暮らしに役立つQC七つ道具(1) ―― 層別:「分ける」ことは「分かる」こと
この連載では,ソフトウェア開発の品質管理(QC:Quality Control)において使われている七つの技法「QC七つ道具」について解説する.QC七つ道具に関しては,関連書籍やWeb上の解説など多くの情報があるが,実際に自分で使ってみようとすると迷うところが出てくることが多い.ここでは,身近な例題を用いて,それぞれの技法をどのように活用すればよいのかを解説する.今回は,七つ道具の中でも特に重要で理解しにくい「層別」を取り上げる.(編集部)
皆さんは「QC七つ道具」をご存じでしょうか.「言葉としては聞いたことはあるけど...」という方も使ったことがなかったり,使い方に自信がない,といった方が多いように思います.
QC七つ道具とは,品質管理(QC:Quality Control)において,現象を定量的に分析するための基本的な七つの技法のことです."牛若丸と弁慶"として有名な,武蔵坊弁慶が持っていたと伝えられる七つの武器「弁慶の七つ道具」になぞらえて,そう呼ばれています.
QC七つ道具として挙げられるのは,以下のものです.「層別」と「グラフ」はかっこ書きにしていますが,このうちどちらをQC七つ道具に含めるのかは,人によって異なります.
- (層別)
- チェック・シート
- パレート図
- ヒストグラム
- (グラフ)
- 散布図
- 特性要因図
- 管理図
QC七つ道具は,主に集めた数値データの中から相互の関連や問題点を見つけ出すために用いるものです.これは,具体的な手法であると同時に,「問題解決」の汎用的な考え方の枠組み(フレームワーク)でもあります.

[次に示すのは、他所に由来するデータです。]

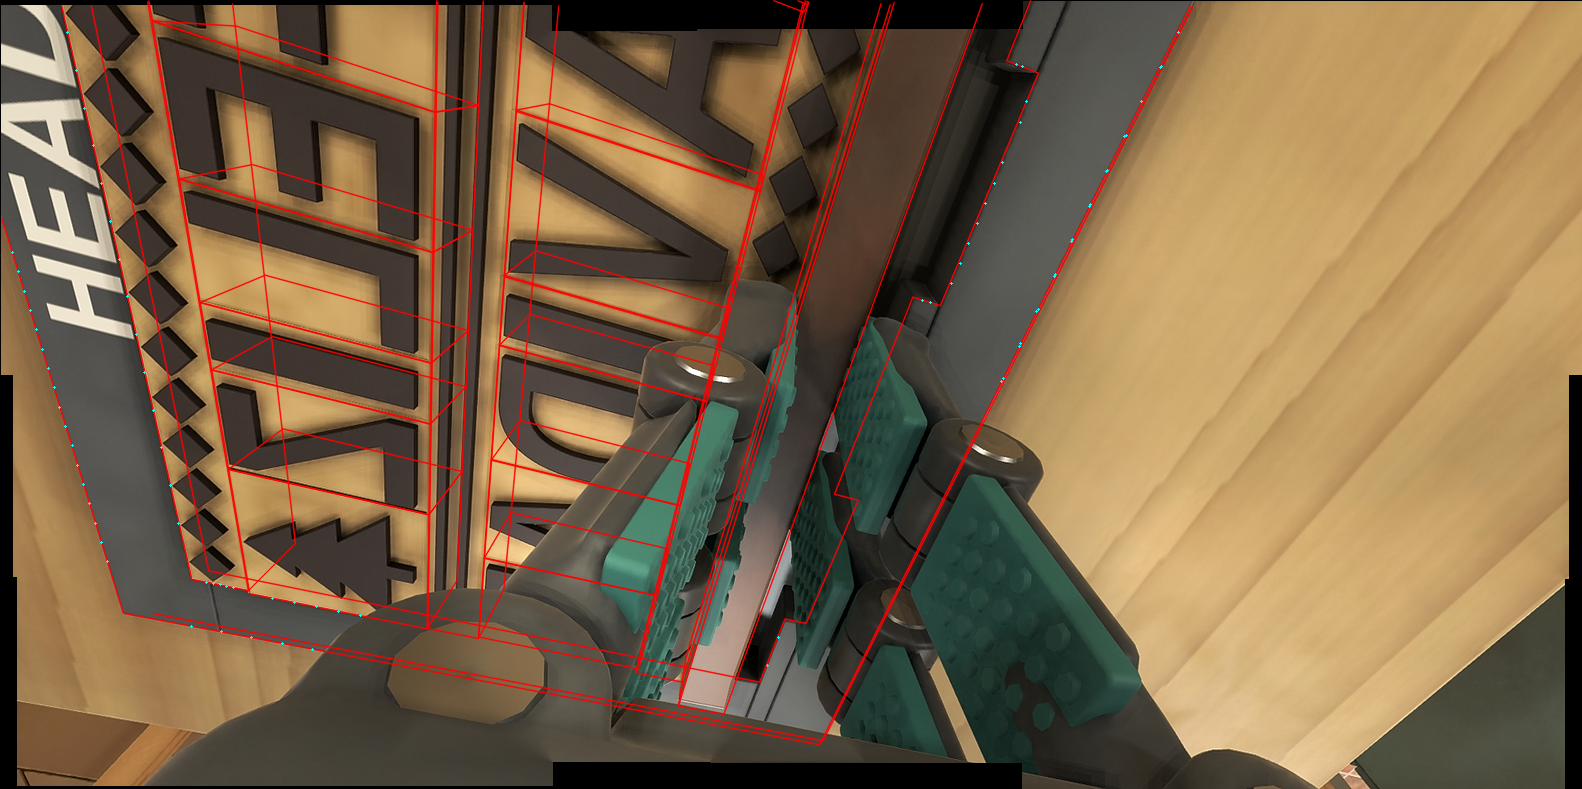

発生した「問題」にやみくもに対応し,問題を大きくしてしまったり,解決の役に立たないことをやってしまう,ということは,仕事や日常生活でありがちなことです.そのような場合に,QC七つ道具の主要な概念(concept)である「事実に基づくアプローチ」という考え方を身に付けていると,無駄な遠回りをせずに「問題解決」に向かっていくことができます.また,「問題を複数の視点から見る」ということの利点が「実感」できるというのも,QC七つ道具という「枠組み」を学ぶ上でのメリットでしょう.
●分かるようで分からない七つ道具の使い方,教えます
QC七つ道具に関しては,品質管理関連でさまざまな本が出版されていますし,Web上にも多くの情報があります.それらの説明を読むと,何となく「分かった」ように思えます.けれども,実際にやってみようとすると,どのように「使う」か,迷うところが出てきてしまうのではないでしょうか.

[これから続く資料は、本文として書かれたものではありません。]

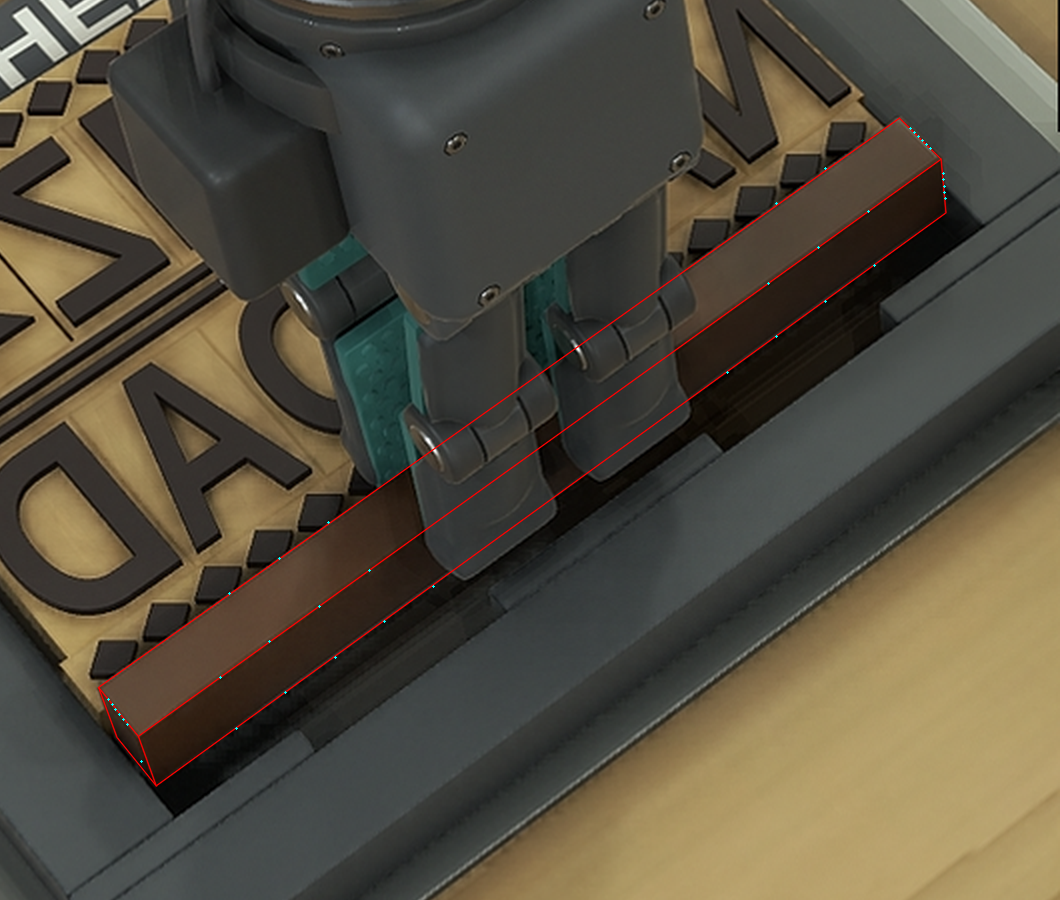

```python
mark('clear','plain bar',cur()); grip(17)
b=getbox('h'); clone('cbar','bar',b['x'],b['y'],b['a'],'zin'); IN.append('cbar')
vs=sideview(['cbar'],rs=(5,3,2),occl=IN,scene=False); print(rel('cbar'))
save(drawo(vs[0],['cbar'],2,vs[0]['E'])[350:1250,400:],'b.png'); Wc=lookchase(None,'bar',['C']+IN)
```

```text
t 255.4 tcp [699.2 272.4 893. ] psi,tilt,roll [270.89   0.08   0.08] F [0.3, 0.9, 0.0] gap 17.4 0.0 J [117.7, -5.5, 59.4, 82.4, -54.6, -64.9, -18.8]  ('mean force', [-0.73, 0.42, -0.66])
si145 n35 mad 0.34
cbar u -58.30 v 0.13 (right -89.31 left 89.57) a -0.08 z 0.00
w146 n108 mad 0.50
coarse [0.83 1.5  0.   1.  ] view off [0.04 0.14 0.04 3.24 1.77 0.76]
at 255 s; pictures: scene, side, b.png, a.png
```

この連載は,QC七つ道具を身近な問題に実際に使ってみることで,どのように使えばよいのか,イメージを持っていただくことを狙いとしています.
●七つ道具その1:層別
さて,最初に取り上げるQC七つ道具は「層別」です.「層別」は,QC七つ道具の中では一つだけ種類が異なっています.そのほかの道具は具体的な「方法」なのですが,「層別」だけは「考え方」なのです.
「層別」とは,データを要因で切り分けて調べる,という考え方です.簡単に言えば「分ける」ということなのですが,この考え方はQC七つ道具を使う上で欠かせないものです.これが分かっていないと,ほかのQC七つ道具をうまく使うことができません.
「層別」を行う上では,以下のことが重要です.
- データを分ける目的を考えること.
- データの分け方が適切であること.
- データの分け方にモレ,ダブりがないこと.
「層別」の具体例としては,図書館などに表示してある図書分類表などが典型的なものです(図1).
QC七つ道具なのに「考え方」だということで,あまりピンとこないかもしれませんが,ほかの七つ道具を使う際にも合わせて使える重要な考え方であるということを,まず覚えておいてください.